Another cute trick when it comes to open list operations is the early exploration of successor nodes. Since A* always explores the node with the lowest F cost at each iteration. If during a node’s exploration a successor node is discovered with an F cost that is the same or less than the currently explored node’s F cost (i.e. with a lower F cost than all the nodes on the open list) then that successor node can be directly explored at the next iteration without being added and then subsequently removed from the open list. This means that two costly open list operations are saved with no drawbacks. Now considering that during the exploration of a node several nodes may have F values lower than the current node, one of two methods can be used:
- The first successor node encountered which is lower than or equal to the current F cost is marked for early exploration
- Store each successor node with a lower F cost then mark the lowest F cost node from them for early exploration. The rest of the nodes are added to the open list.

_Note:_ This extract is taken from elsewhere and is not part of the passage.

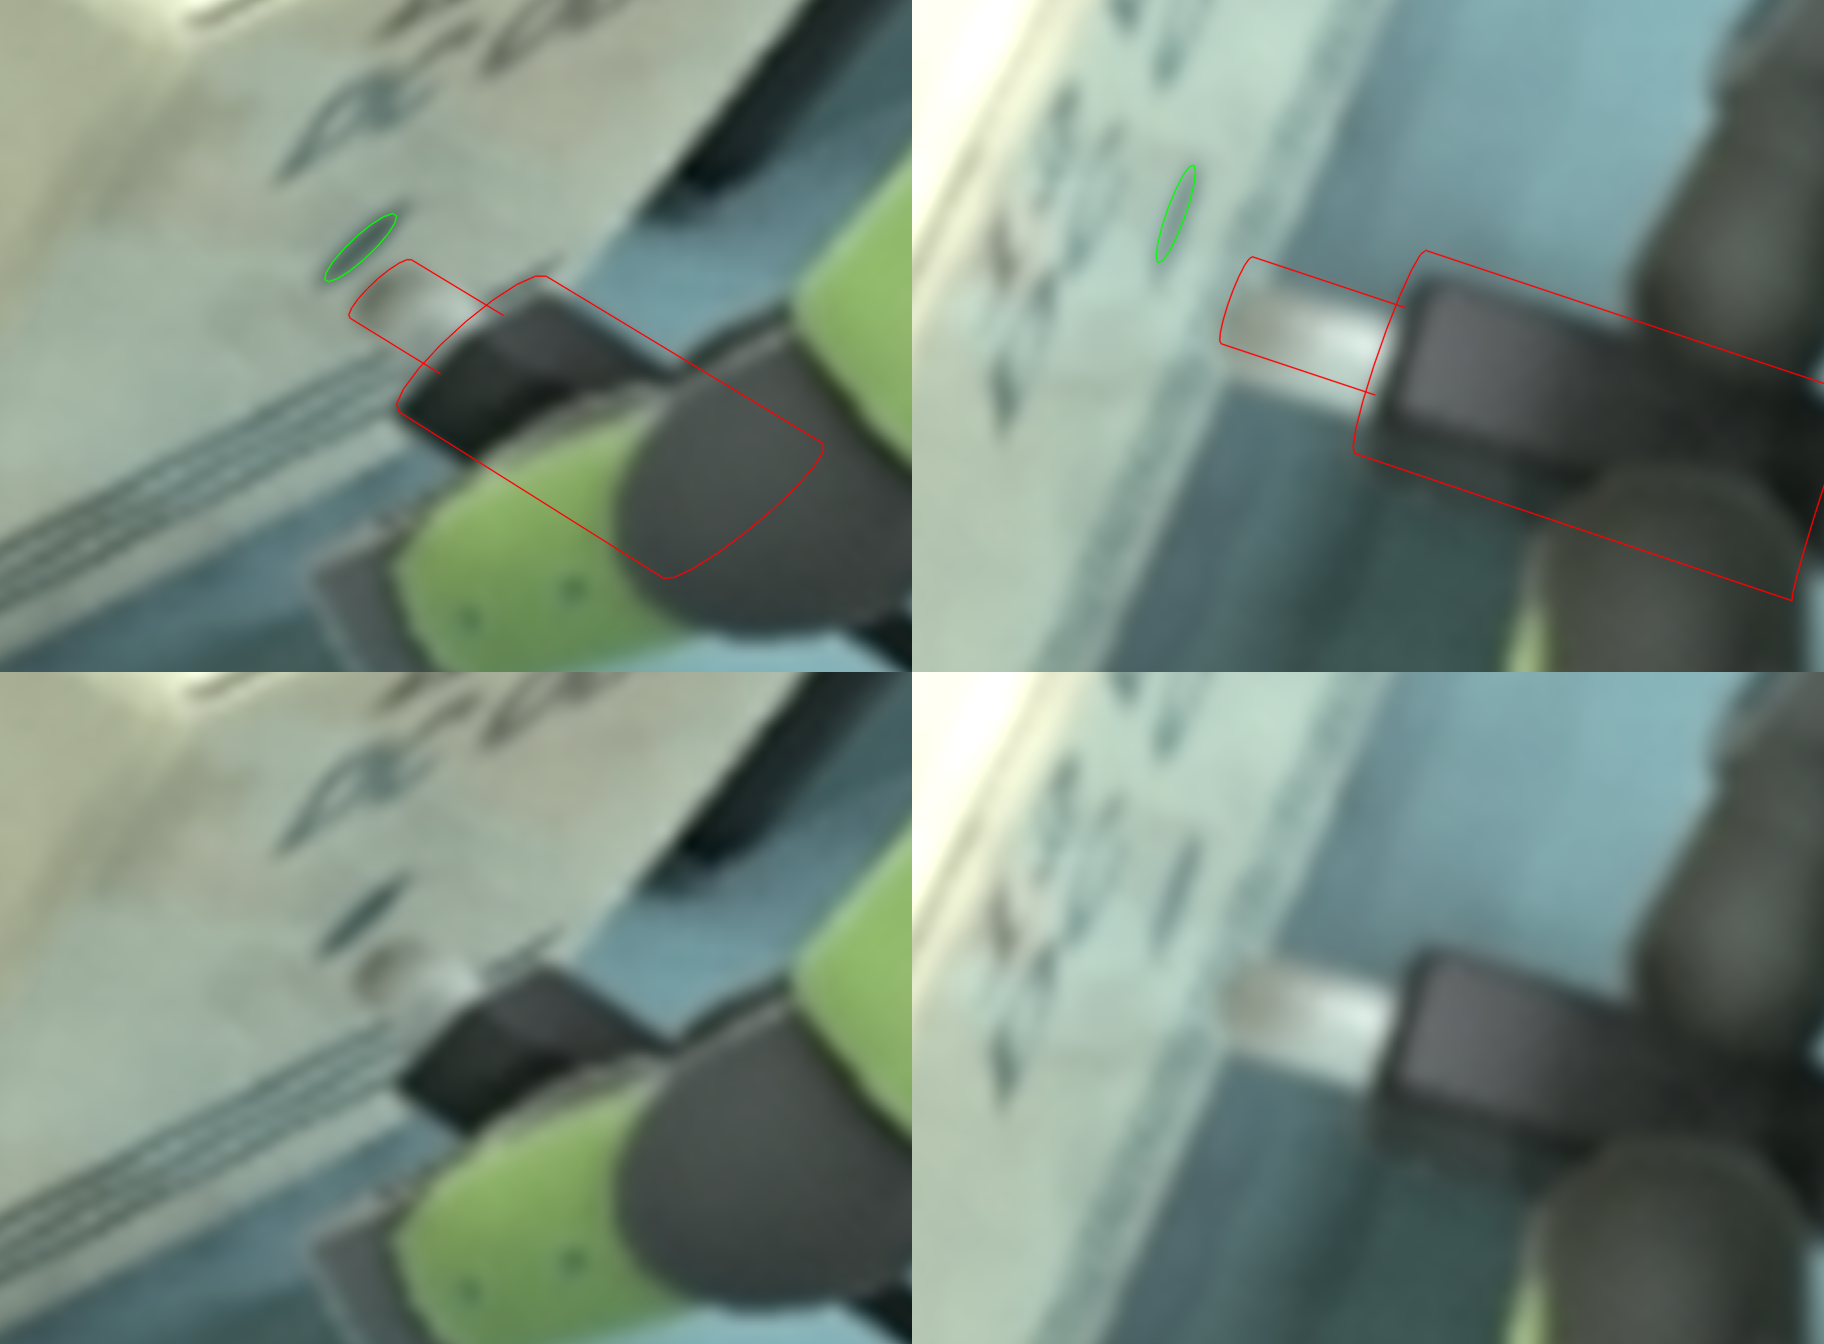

Obviously if such a successor node is already on the open list, it needs to be removed from it before being explored.
Again this optimization is more useful for navigational graphs with high branching factors (i.e. grid based graphs rather than for example navmesh based navigational graphs which have low branching factors). The benefit of the early expansion is since for graphs with high branching factors a large number of nodes are added to the open list when a node is explored for the first time, in being able to reduce the costs of the node addition is beneficial especially in the case of long straight uninterupted paths. In such cases, the early exploration will always occur and the overall search time will be reduced.
Anyways, this was a very brief post (more like a random collection of thoughts) on some possible optimizations to the basic A* algorithm. It wasn’t exactly super technical but I’m a bit bored and this was a good way to kill some time on a lazy public holiday afternoon. Again I need to say that there is no one set of optimizations that will work in all situations, evaluate your application and optimize for it.